Boeken / Fictie

Poëzie van het kleine geluk

recensie: Toyo Shibata - Geef de moed niet op / Honderd jaar

Geef de moed niet op / Honderd jaar is het verzamelde werk van de Japanse dichteres Toyo Shibata. De titel van haar eerste bundel is een mooi levensmotto: geef de moed niet op.

Het laatste gedicht van Shibata’s eerste bundel (waarmee ze in 2010 op 99-jarige leeftijd debuteerde), ‘Geheim’, geeft een goed voorbeeld van de sfeer die al haar poëzie kenmerkt. Er gebeuren fijne en er gebeuren nare dingen, maar blijf optimistisch over wat er nog komen kan en zal:

Weet je, tal van keren
dacht ik
ik wil sterven
Maar nu
schrijf ik gedichten
word aangemoedigd door zovelen
en klaag niet meer

Ook op mijn achtennegentigste
ben ik verliefd
heb ik nog dromen
wil ik rijden op de wolken

Klein en levenskrachtig


Shibata was dan al hoogbejaard toen ze dit en andere gedichten schreef, de frisse en optimistische geest spat van de pagina’s. Opgewekt, nog een woord waarmee haar poëzie beschreven kan worden. In de kleine wereld van de oude vrouw is nog genoeg te vinden waar ze zich over kan verbazen en waar ze woorden aan wil geven. Soms zijn dat herinneringen, maar ook is er in de bundel een eerbetoon aan de slachtoffers van Fukushima te vinden.
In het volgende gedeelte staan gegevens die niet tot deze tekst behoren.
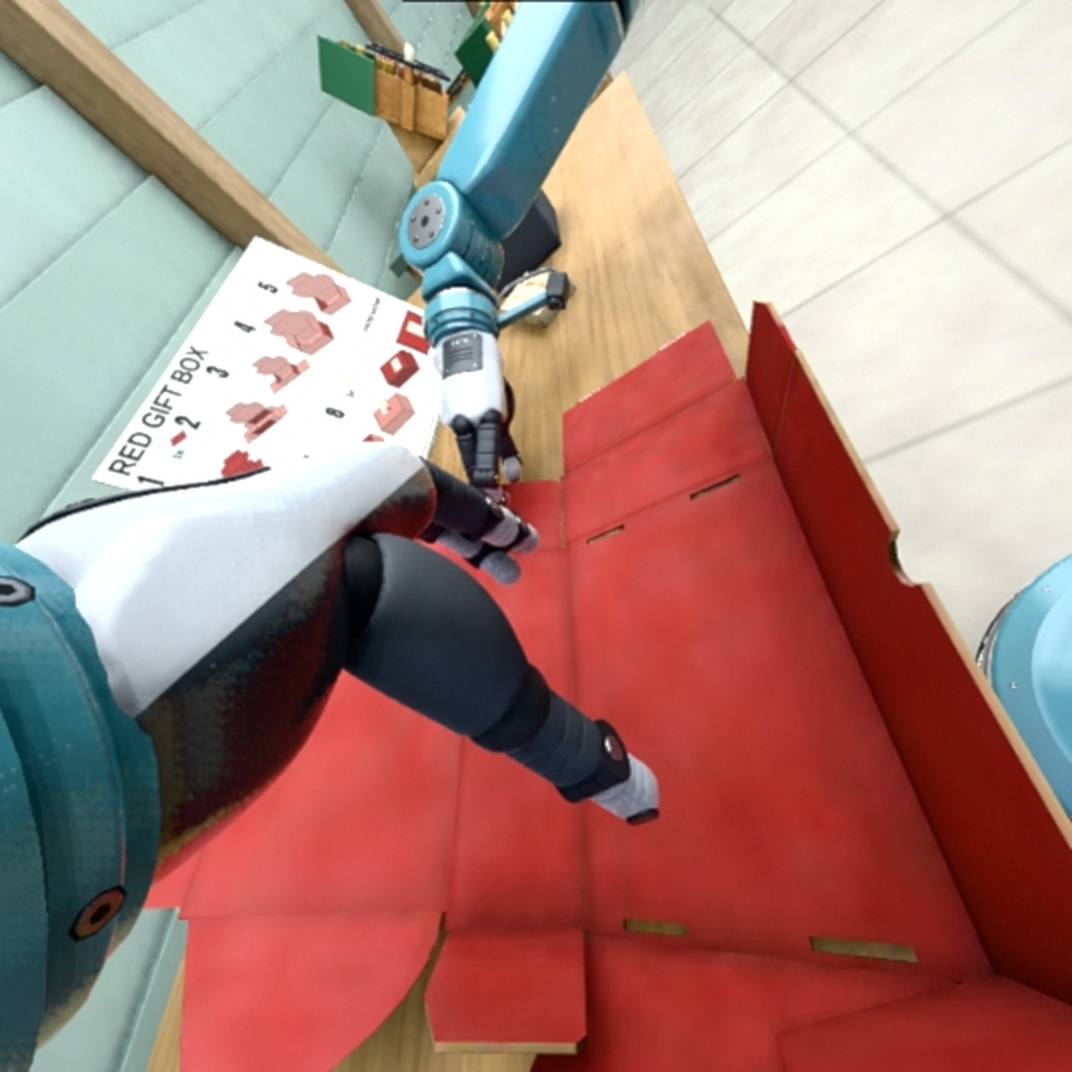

Ze schrijft onder meer: ‘Alsjeblieft / laat tenminste je hart / niet wegspoelen / Laat je niet kleinkrijgen / door die onzalige tsunami.’ Wees veerkrachtig! Het leven gaat door, dichtte ze hiervoor al, en daar is het weer: geef de moed niet op.
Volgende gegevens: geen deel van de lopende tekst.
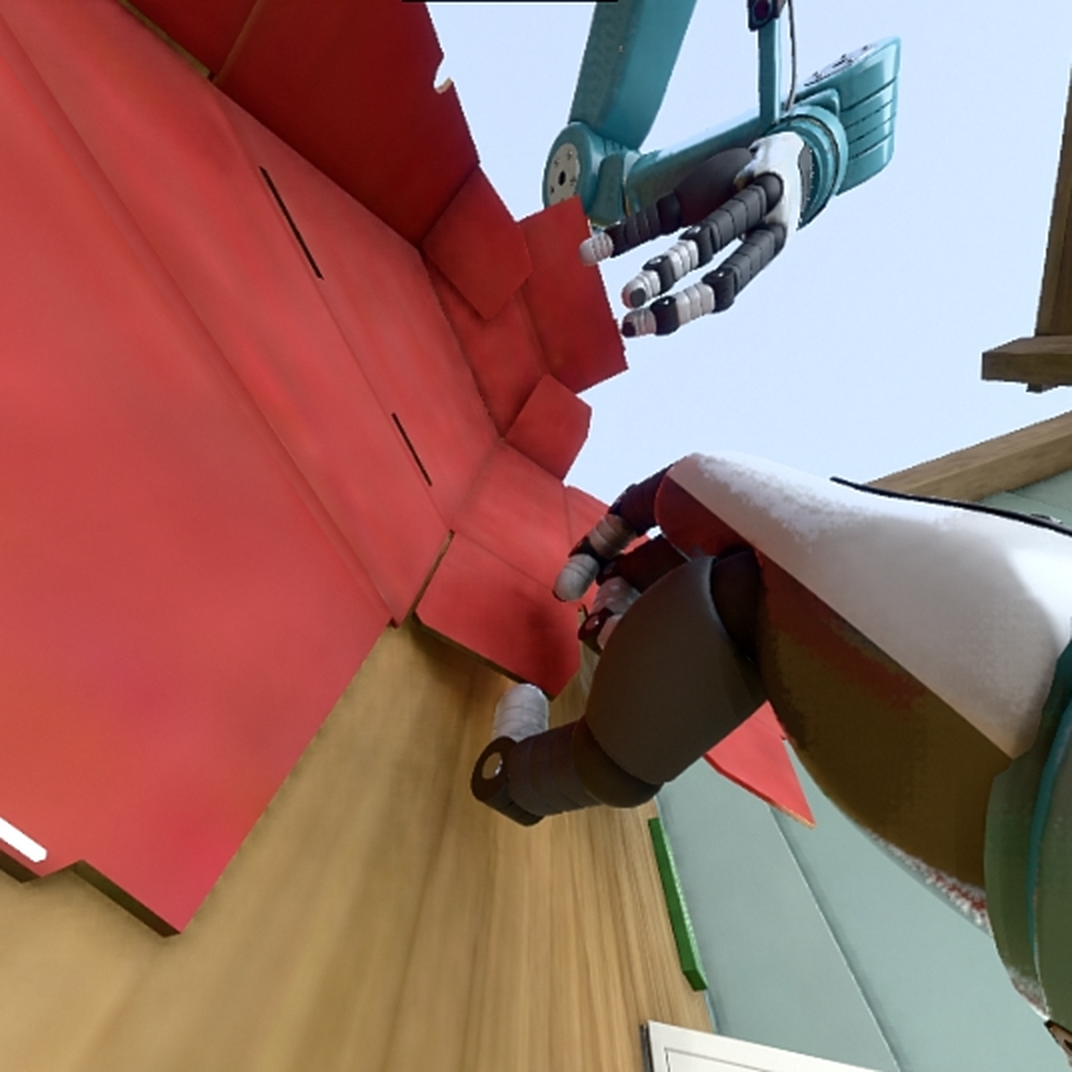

Op latere leeftijd heeft Shibata de poëzie ontdekt en zo een nieuw hoofdstuk in haar leven geopend. Haar poëzie is klein en eenvoudig, vaak melancholisch, altijd levenskrachtig. Het zijn gedichten waar je blij van wordt en Shibata’s lessen neem je dankbaar met je mee. Poëzie van het kleine geluk.

Uit ervaring


De gedichten uit de twee bundels worden omlijst door korte prozastukjes van Shibata, waaruit eens te meer blijkt hoe autobiografisch haar poëzie is. De verhalen die zij in deze teksten optekent leggen niet alleen een bepaalde leesstrategie vast, ze versterken ook de boodschap die bij die lezing naar voren komt. Shibata’s poëzie wordt er sterker en doorleefder van. Een levenskrachtig gedicht wint aan vitaliteit wanneer blijkt dat hij voortkomt uit ervaring, uit een geleefd leven. Dit zijn geen mentale exercities, geen oefeningen. Achter deze ingetogen en gestileerde gedichten gaat een hele eeuw aan leven schuil.

Shibata is voorzichtig met haar woorden. Ze probeert gestalte te geven aan een gebeurtenis, een gedachte of een herinnering zonder met woorden te strooien. Het is wat goede poëzie moet doen. Neem ‘Herinneringen (2)’, haar eigen favoriet, over de gelukkige jaren na de geboorte van haar zoon, waarin de emoties door de regels heen naar voren komen:

Hand in hand met onze zoon
wacht ik bij het station
op jouw terugkeer
In de mensenmenigte
krijg ik je in het oog
en zwaai

Met z’n drieën lopen we terug
Zoete geur van osmanthus op het paadje
Van ergens uit een huis weerklinkt
een liedje op de radio

Dat station, dat paadje
zouden ze het nog altijd
goed maken?

Misschien is het wel allemaal in die ‘zoete geur’ samengebald: de euforie van het weerzien, het geluk van de rust na de mensenmenigte op het station, de gemoedelijke tocht terug naar huis. Dat was toen. En in het nu, de dichteres aan huis gekluisterd, al jaren is ze niet meer op het station geweest: hoe zou het station het maken? Een klein, meesterlijk vormgegeven verhaaltje. Zie daar de aantrekkingskracht van Toyo Shibata’s poëzie.